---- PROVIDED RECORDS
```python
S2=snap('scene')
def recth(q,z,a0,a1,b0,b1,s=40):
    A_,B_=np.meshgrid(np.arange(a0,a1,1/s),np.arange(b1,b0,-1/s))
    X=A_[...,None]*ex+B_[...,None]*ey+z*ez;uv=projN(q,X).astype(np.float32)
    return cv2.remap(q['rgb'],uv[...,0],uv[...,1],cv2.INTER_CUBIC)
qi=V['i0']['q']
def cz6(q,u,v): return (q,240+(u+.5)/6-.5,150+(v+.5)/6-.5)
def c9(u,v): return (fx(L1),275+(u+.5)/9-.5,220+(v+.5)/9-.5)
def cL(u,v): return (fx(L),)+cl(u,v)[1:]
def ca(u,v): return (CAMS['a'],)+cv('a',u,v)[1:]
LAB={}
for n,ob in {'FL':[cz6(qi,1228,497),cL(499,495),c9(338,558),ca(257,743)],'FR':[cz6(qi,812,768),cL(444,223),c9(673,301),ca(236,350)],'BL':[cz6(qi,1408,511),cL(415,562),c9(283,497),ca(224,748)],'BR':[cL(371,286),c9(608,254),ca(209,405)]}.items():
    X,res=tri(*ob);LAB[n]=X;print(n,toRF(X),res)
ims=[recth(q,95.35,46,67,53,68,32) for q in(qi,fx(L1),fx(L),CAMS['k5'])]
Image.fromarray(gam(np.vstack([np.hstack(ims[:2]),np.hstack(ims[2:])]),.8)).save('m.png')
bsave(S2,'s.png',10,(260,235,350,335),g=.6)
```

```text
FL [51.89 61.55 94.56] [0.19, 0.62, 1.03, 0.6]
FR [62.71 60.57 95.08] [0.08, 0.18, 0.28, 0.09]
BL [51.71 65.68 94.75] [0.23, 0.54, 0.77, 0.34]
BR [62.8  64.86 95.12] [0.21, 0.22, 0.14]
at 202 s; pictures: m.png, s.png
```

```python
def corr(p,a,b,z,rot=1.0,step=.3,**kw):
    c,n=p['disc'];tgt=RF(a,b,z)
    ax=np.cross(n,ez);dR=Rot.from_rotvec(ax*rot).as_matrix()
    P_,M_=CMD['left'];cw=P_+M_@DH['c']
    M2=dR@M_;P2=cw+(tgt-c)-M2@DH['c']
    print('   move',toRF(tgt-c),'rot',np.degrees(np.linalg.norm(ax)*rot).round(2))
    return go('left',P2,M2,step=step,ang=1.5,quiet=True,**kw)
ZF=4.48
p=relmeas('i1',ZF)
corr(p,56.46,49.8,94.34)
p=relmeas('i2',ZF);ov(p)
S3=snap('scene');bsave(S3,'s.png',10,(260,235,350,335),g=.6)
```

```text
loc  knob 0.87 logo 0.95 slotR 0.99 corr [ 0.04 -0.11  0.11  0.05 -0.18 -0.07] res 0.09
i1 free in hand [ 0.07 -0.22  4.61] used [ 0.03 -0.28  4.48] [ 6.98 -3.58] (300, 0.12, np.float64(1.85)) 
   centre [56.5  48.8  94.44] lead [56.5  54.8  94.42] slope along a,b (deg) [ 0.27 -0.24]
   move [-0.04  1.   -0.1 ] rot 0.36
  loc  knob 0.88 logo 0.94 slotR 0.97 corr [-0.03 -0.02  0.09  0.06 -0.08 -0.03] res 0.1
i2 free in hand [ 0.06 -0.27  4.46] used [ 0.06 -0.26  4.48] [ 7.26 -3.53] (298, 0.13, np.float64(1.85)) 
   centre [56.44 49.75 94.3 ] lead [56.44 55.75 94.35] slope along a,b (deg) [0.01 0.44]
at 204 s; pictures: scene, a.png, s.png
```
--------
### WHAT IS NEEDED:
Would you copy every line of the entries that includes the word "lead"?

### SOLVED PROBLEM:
   centre [56.5  48.8  94.44] lead [56.5  54.8  94.42] slope along a,b (deg) [ 0.27 -0.24]
   centre [56.44 49.75 94.3 ] lead [56.44 55.75 94.35] slope along a,b (deg) [0.01 0.44]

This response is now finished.